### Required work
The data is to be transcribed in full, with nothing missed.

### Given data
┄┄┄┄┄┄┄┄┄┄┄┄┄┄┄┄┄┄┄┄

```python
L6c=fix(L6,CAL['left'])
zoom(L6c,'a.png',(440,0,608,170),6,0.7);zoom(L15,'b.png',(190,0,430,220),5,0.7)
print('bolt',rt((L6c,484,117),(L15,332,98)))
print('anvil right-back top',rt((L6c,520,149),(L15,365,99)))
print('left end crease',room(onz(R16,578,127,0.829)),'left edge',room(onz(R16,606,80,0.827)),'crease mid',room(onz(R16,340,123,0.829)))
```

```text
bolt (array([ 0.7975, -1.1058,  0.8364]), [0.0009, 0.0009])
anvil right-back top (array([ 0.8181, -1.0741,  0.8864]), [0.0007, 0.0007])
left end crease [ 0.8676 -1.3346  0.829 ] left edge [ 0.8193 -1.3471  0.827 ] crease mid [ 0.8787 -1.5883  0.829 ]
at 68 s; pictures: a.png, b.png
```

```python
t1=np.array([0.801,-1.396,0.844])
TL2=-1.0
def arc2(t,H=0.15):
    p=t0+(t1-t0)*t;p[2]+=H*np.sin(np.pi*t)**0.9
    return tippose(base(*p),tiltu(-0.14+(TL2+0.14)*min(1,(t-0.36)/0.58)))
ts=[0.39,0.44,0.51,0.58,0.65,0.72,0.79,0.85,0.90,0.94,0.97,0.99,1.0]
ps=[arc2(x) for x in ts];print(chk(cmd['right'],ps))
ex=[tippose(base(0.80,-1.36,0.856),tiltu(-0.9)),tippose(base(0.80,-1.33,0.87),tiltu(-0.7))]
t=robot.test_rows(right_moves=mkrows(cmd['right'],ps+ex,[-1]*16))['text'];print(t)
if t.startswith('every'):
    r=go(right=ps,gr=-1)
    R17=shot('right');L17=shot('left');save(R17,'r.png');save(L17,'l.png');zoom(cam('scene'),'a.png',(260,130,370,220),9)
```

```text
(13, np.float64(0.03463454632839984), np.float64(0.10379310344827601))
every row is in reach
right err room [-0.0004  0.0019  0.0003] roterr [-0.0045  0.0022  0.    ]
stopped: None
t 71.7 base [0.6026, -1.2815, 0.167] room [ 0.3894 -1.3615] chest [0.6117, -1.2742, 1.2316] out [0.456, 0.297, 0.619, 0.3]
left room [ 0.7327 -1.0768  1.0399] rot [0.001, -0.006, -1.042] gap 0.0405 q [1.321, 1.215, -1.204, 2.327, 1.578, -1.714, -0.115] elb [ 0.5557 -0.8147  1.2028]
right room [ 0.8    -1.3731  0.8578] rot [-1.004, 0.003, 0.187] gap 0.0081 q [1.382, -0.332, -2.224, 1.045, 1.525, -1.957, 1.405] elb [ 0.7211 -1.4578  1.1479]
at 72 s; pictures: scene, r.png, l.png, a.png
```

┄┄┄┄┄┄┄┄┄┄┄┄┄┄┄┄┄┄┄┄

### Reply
```python
L6c=fix(L6,CAL['left'])
zoom(L6c,'a.png',(440,0,608,170),6,0.7);zoom(L15,'b.png',(190,0,430,220),5,0.7)
print('bolt',rt((L6c,484,117),(L15,332,98)))
print('anvil right-back top',rt((L6c,520,149),(L15,365,99)))
print('left end crease',room(onz(R16,578,127,0.829)),'left edge',room(onz(R16,606,80,0.827)),'crease mid',room(onz(R16,340,123,0.829)))
```

```text
bolt (array([ 0.7975, -1.1058,  0.8364]), [0.0009, 0.0009])
anvil right-back top (array([ 0.8181, -1.0741,  0.8864]), [0.0007, 0.0007])
left end crease [ 0.8676 -1.3346  0.829 ] left edge [ 0.8193 -1.3471  0.827 ] crease mid [ 0.8787 -1.5883  0.829 ]
at 68 s; pictures: a.png, b.png
```

```python
t1=np.array([0.801,-1.396,0.844])
TL2=-1.0
def arc2(t,H=0.15):
    p=t0+(t1-t0)*t;p[2]+=H*np.sin(np.pi*t)**0.9
    return tippose(base(*p),tiltu(-0.14+(TL2+0.14)*min(1,(t-0.36)/0.58)))
ts=[0.39,0.44,0.51,0.58,0.65,0.72,0.79,0.85,0.90,0.94,0.97,0.99,1.0]
ps=[arc2(x) for x in ts];print(chk(cmd['right'],ps))
ex=[tippose(base(0.80,-1.36,0.856),tiltu(-0.9)),tippose(base(0.80,-1.33,0.87),tiltu(-0.7))]
t=robot.test_rows(right_moves=mkrows(cmd['right'],ps+ex,[-1]*16))['text'];print(t)
if t.startswith('every'):
    r=go(right=ps,gr=-1)
    R17=shot('right');L17=shot('left');save(R17,'r.png');save(L17,'l.png');zoom(cam('scene'),'a.png',(260,130,370,220),9)
```

```text
(13, np.float64(0.03463454632839984), np.float64(0.10379310344827601))
every row is in reach
right err room [-0.0004  0.0019  0.0003] roterr [-0.0045  0.0022  0.    ]
stopped: None
t 71.7 base [0.6026, -1.2815, 0.167] room [ 0.3894 -1.3615] chest [0.6117, -1.2742, 1.2316] out [0.456, 0.297, 0.619, 0.3]
left room [ 0.7327 -1.0768  1.0399] rot [0.001, -0.006, -1.042] gap 0.0405 q [1.321, 1.215, -1.204, 2.327, 1.578, -1.714, -0.115] elb [ 0.5557 -0.8147  1.2028]
right room [ 0.8    -1.3731  0.8578] rot [-1.004, 0.003, 0.187] gap 0.0081 q [1.382, -0.332, -2.224, 1.045, 1.525, -1.957, 1.405] elb [ 0.7211 -1.4578  1.1479]
at 72 s; pictures: scene, r.png, l.png, a.png
```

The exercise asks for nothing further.